A total of thirty-two BALB/c mice were randomly allocated to four groups using a computer-generated random number sequence (Excel RAND function). Control group: Topical acetone-olive oil (3:1 v/v) + oral saline daily. DNCB model group: Sensitized with 1% DNCB (days 1–3), challenged with 0.4% DNCB (days 8–13) + oral saline daily. CCH group: DNCB stimulation + oral CCH daily (5 mg/mL, 50 mg/kg/day). DEX group: DNCB stimulation + oral DEX daily (0.2 mg/mL, 2 mg/kg/day). Each mouse received an individual drug intervention (experimental unit= single animal; N=8 mice per group). Sample size was determined by power analysis (effect size Cohen’s d=1.70; α=0.05, two-tailed; power=0.80) based on a pilot study evaluating the primary outcomes: dermatitis scores and scratching frequency. Experimenters were blinded to group identity (drugs were coded as A/B/C/D/E) during data collection and analysis. All animals and data points were included in the analysis.

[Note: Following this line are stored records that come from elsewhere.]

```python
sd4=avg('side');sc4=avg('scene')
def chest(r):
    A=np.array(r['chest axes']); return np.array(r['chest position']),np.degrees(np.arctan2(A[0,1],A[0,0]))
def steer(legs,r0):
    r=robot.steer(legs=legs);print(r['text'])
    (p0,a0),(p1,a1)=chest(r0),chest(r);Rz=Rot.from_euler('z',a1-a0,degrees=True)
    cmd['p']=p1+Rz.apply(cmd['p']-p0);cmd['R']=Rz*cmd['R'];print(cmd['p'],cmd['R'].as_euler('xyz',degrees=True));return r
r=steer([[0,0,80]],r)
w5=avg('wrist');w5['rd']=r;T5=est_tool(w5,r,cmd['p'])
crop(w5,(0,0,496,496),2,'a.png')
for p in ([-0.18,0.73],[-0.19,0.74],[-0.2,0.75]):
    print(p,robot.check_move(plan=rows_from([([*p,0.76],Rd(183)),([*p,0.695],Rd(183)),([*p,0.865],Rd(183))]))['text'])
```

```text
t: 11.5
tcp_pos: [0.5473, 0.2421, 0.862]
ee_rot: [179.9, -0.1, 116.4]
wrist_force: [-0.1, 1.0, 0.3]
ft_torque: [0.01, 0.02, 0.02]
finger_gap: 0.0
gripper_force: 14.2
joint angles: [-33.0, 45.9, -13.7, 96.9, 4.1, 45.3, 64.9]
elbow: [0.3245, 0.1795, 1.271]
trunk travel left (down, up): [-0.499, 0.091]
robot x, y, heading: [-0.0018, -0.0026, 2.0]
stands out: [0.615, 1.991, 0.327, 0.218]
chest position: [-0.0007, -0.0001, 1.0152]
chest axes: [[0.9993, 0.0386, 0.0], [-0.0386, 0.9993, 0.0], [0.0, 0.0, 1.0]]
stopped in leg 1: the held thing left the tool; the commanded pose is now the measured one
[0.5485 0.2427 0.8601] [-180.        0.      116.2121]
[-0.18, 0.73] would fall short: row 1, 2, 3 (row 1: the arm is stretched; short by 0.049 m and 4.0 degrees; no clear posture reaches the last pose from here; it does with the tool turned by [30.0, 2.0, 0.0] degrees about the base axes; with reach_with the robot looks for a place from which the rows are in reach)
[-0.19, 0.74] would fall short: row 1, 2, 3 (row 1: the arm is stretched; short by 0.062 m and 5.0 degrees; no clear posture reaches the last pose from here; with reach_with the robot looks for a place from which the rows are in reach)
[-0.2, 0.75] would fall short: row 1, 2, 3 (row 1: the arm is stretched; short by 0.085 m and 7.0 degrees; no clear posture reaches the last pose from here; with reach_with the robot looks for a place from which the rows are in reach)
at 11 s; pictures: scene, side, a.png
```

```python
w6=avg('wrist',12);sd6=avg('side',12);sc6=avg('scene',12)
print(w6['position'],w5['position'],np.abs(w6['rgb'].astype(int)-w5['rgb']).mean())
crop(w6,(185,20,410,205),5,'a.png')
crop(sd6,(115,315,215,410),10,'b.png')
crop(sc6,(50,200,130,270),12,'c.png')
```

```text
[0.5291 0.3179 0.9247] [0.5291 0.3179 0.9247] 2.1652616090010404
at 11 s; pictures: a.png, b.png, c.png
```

Detection of the Dissolved Hydrogen in CCH Solution

Following preparation of CCH solutions with varying concentration gradients, dissolved hydrogen levels were quantified at predetermined intervals (2, 4, 6, 8, 10, 12, 24, 48 hours post-preparation) using a calibrated portable hydrogen analyzer (ENH-2000, Trustlex, Japan). Measurements at each time point were based on three independent replicate experiments under ambient temperature (25±1°C) with sensor calibration performed according to manufacturer specifications.

Monitoring of Body Weight in Mice

Longitudinal body weight measurements were obtained at baseline (day 1 post-modeling) and endpoint (day 14 post-modeling). Weight trajectory analysis served as a surrogate marker for evaluating both modeling stress and potential CCH-associated toxicity.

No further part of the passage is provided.